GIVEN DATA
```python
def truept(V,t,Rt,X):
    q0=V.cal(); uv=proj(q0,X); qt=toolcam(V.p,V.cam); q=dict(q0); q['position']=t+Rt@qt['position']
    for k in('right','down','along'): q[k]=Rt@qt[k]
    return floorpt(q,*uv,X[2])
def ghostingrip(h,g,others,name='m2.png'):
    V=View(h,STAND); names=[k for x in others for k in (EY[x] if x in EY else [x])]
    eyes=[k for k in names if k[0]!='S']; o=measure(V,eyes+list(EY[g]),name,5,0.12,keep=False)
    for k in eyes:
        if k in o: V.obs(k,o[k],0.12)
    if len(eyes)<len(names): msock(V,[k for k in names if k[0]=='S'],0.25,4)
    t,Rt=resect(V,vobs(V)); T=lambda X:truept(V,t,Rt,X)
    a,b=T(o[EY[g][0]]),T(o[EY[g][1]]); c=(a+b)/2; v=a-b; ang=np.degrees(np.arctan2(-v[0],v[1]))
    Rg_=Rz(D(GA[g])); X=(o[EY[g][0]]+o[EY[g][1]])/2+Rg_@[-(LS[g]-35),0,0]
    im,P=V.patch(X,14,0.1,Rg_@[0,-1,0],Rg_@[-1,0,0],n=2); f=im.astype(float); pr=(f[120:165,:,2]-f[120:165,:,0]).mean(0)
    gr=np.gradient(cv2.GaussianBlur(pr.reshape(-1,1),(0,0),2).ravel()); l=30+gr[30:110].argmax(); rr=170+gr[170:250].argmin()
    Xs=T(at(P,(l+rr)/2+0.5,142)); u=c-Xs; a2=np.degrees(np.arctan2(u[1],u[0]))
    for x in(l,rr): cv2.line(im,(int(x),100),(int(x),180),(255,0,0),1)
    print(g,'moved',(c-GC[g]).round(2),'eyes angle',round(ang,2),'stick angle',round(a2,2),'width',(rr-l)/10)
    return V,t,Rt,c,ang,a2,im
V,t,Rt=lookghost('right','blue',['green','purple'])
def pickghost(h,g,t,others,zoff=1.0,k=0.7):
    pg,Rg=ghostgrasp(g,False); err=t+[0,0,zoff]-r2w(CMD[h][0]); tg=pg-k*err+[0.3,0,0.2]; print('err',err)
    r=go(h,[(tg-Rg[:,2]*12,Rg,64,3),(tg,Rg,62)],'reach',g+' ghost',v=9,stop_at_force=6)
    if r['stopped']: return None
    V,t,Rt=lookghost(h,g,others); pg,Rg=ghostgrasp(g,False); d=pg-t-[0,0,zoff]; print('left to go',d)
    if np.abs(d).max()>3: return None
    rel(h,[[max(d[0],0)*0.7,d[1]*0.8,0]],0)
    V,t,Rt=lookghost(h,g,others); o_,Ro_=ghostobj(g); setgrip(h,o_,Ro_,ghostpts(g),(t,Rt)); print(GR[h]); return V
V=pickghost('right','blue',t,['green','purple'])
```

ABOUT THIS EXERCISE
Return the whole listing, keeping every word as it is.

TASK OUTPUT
```python
def truept(V,t,Rt,X):
    q0=V.cal(); uv=proj(q0,X); qt=toolcam(V.p,V.cam); q=dict(q0); q['position']=t+Rt@qt['position']
    for k in('right','down','along'): q[k]=Rt@qt[k]
    return floorpt(q,*uv,X[2])
def ghostingrip(h,g,others,name='m2.png'):
    V=View(h,STAND); names=[k for x in others for k in (EY[x] if x in EY else [x])]
    eyes=[k for k in names if k[0]!='S']; o=measure(V,eyes+list(EY[g]),name,5,0.12,keep=False)
    for k in eyes:
        if k in o: V.obs(k,o[k],0.12)
    if len(eyes)<len(names): msock(V,[k for k in names if k[0]=='S'],0.25,4)
    t,Rt=resect(V,vobs(V)); T=lambda X:truept(V,t,Rt,X)
    a,b=T(o[EY[g][0]]),T(o[EY[g][1]]); c=(a+b)/2; v=a-b; ang=np.degrees(np.arctan2(-v[0],v[1]))
    Rg_=Rz(D(GA[g])); X=(o[EY[g][0]]+o[EY[g][1]])/2+Rg_@[-(LS[g]-35),0,0]
    im,P=V.patch(X,14,0.1,Rg_@[0,-1,0],Rg_@[-1,0,0],n=2); f=im.astype(float); pr=(f[120:165,:,2]-f[120:165,:,0]).mean(0)
    gr=np.gradient(cv2.GaussianBlur(pr.reshape(-1,1),(0,0),2).ravel()); l=30+gr[30:110].argmax(); rr=170+gr[170:250].argmin()
    Xs=T(at(P,(l+rr)/2+0.5,142)); u=c-Xs; a2=np.degrees(np.arctan2(u[1],u[0]))
    for x in(l,rr): cv2.line(im,(int(x),100),(int(x),180),(255,0,0),1)
    print(g,'moved',(c-GC[g]).round(2),'eyes angle',round(ang,2),'stick angle',round(a2,2),'width',(rr-l)/10)
    return V,t,Rt,c,ang,a2,im
V,t,Rt=lookghost('right','blue',['green','purple'])
def pickghost(h,g,t,others,zoff=1.0,k=0.7):
    pg,Rg=ghostgrasp(g,False); err=t+[0,0,zoff]-r2w(CMD[h][0]); tg=pg-k*err+[0.3,0,0.2]; print('err',err)
    r=go(h,[(tg-Rg[:,2]*12,Rg,64,3),(tg,Rg,62)],'reach',g+' ghost',v=9,stop_at_force=6)
    if r['stopped']: return None
    V,t,Rt=lookghost(h,g,others); pg,Rg=ghostgrasp(g,False); d=pg-t-[0,0,zoff]; print('left to go',d)
    if np.abs(d).max()>3: return None
    rel(h,[[max(d[0],0)*0.7,d[1]*0.8,0]],0)
    V,t,Rt=lookghost(h,g,others); o_,Ro_=ghostobj(g); setgrip(h,o_,Ro_,ghostpts(g),(t,Rt)); print(GR[h]); return V
V=pickghost('right','blue',t,['green','purple'])
```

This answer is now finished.